En la capital balear se produce, por otro lado, una llamativa paradoja. Pese a la gratuidad del transporte público y al exponencial incremento de usuarios, no se ha reducido un ápice la circulación de vehículos privados en la ciudad. Así las cosas, la portavoz de Mallorca Vianants recalca que, "si tenemos una población que no para de crecer constantemente y cada vez tenemos un promedio más alto de coches por habitante, el colapso y la saturación son previsibles".

Desde el Clúster de Transición Ecológica, su gerente, Gonzalo Carreras, refiere que "la movilidad sostenible no solo pasa por una apuesta por la movilidad eléctrica sino también por una cierta contención [o control] del número de vehículos que componen el parque móvil de Baleares, sabiendo que la gran mayoría son vehículos de combustión". "Por ello -añade-, consideramos especialmente relevantes las medidas que se tomen de fomento del uso de alternativas, como el transporte público y el carsharing".

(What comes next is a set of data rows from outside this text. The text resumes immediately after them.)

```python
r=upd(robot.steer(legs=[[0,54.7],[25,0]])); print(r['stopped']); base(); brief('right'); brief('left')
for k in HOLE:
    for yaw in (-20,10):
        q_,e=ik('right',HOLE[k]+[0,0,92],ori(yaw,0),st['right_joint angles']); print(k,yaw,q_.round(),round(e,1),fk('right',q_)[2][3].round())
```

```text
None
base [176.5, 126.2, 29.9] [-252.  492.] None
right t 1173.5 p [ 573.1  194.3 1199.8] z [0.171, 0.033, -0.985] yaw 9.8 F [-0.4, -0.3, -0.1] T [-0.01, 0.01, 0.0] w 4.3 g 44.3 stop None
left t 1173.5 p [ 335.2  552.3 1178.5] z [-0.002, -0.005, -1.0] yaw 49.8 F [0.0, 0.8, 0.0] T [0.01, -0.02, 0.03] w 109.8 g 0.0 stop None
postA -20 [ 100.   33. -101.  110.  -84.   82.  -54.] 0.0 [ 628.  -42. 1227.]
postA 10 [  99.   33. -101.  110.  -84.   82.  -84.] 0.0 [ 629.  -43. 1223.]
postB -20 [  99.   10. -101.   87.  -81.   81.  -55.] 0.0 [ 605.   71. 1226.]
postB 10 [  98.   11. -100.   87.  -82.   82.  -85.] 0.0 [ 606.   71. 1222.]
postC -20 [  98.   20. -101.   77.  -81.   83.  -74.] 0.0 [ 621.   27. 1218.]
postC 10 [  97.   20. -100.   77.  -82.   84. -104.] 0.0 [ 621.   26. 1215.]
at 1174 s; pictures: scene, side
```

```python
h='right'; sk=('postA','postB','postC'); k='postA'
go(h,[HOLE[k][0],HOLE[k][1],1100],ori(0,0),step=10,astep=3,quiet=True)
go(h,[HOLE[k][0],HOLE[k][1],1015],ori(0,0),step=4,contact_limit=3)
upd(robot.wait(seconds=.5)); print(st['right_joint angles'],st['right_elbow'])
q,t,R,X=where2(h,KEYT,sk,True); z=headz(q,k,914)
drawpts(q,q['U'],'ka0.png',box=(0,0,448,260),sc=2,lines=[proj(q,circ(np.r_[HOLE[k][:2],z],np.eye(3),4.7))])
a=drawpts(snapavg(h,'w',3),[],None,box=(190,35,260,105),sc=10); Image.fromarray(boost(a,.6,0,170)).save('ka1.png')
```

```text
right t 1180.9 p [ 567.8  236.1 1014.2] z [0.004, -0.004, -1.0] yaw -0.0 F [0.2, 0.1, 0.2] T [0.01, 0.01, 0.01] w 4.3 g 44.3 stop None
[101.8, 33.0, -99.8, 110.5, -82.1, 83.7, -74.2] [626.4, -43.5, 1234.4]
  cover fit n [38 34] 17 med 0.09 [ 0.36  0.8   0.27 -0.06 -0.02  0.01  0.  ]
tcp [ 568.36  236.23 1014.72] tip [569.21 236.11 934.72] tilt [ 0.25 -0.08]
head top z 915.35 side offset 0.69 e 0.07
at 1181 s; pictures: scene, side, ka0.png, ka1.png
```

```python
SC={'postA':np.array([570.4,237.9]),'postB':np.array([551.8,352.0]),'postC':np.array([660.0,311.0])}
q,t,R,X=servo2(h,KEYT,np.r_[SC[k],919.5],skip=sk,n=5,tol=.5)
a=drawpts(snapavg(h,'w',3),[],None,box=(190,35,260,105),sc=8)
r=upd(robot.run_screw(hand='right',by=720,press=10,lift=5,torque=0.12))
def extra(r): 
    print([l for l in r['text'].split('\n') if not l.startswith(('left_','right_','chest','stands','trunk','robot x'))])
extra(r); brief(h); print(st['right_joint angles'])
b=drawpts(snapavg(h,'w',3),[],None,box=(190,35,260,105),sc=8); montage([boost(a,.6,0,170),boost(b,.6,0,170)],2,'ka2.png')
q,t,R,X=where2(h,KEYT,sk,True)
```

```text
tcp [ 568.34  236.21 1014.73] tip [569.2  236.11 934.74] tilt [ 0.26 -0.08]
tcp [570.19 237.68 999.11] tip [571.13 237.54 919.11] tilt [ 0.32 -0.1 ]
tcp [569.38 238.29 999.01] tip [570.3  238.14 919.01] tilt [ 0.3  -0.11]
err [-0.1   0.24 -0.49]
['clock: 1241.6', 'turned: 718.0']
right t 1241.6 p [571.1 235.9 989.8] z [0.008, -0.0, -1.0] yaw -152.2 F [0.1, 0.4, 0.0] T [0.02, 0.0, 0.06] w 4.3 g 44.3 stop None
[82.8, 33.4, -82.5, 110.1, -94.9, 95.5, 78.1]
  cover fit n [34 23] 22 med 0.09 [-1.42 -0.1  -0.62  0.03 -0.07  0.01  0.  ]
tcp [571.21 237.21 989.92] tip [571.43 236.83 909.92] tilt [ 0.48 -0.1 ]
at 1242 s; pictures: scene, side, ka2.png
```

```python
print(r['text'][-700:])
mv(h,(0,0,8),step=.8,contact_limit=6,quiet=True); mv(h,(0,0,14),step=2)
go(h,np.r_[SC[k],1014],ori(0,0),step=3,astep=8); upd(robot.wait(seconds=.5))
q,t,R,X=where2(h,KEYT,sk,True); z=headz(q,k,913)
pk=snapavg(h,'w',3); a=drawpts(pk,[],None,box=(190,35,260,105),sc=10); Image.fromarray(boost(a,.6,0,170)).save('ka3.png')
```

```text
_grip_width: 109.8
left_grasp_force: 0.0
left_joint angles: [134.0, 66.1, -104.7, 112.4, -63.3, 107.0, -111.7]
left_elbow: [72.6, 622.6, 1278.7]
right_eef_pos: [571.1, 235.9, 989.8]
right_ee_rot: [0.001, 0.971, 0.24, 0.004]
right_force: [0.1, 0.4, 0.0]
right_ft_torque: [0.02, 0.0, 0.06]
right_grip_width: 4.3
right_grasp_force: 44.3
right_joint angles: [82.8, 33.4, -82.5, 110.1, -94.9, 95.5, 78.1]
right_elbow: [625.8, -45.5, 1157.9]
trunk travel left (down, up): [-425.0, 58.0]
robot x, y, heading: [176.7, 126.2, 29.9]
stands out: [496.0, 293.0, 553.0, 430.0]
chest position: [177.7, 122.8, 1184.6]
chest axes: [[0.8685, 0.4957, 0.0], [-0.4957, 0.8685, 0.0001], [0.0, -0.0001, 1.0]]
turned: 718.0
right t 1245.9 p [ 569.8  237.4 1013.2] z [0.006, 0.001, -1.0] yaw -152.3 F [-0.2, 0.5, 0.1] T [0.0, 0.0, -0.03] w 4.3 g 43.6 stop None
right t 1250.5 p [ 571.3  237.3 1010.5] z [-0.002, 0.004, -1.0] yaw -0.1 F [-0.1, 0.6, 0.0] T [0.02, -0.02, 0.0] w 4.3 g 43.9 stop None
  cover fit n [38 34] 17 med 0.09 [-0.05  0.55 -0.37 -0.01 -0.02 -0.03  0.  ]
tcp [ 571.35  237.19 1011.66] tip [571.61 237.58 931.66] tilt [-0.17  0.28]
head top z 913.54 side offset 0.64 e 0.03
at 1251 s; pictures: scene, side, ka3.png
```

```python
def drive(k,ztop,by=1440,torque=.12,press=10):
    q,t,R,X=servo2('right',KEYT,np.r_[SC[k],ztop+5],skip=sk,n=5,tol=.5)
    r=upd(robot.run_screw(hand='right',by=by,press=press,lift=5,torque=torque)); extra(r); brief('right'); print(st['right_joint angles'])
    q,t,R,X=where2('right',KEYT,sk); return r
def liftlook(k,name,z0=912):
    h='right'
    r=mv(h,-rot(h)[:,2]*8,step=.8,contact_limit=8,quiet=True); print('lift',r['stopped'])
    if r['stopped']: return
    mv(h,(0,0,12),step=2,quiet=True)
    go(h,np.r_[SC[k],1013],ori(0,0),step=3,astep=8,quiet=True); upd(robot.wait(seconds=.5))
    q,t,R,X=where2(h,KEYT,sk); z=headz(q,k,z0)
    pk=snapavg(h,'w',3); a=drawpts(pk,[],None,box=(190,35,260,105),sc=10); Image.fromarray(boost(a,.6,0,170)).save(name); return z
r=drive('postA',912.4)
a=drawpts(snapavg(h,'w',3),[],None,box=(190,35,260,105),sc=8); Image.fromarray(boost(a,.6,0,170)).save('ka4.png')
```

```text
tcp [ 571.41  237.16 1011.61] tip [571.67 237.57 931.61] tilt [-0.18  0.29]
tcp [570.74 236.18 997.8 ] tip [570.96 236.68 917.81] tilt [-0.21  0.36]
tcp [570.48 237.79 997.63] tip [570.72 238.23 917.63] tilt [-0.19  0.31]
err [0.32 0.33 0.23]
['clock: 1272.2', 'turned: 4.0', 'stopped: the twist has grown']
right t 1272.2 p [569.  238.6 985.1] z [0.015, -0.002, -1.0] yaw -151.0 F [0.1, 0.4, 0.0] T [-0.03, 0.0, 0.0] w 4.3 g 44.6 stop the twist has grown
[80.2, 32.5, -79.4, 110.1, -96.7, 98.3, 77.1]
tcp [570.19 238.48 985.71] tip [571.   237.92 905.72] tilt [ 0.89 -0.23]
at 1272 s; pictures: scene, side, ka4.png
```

No tanto en lo relativo a la saturación del tráfico rodado en Baleares, pero sí mucho más en la lucha contra el cambio climático, el vehículo eléctrico encuentra en las islas el lugar idóneo para su implantación. "Hablando de Mallorca, la isla es un escenario perfecto para realizar pruebas de implantación de electromovilidad. Por una sencilla razón: de una punta a otra de la isla, de Sant Elm [en Andratx] al faro de Capdepera hay una distancia de unos 120 kilómetros de trayecto en carretera. Esta circunstancia favorece la implantación del vehículo eléctrico, cuya autonomía media está en la actualidad en unos 300 kilómetros", explica Carreras.

Sea como fuere, en Baleares se viene evidenciando que la congestión de vehículos no es un fenómeno referido solo al verano, sino una condición estructural, ante lo cual no existe una solución única.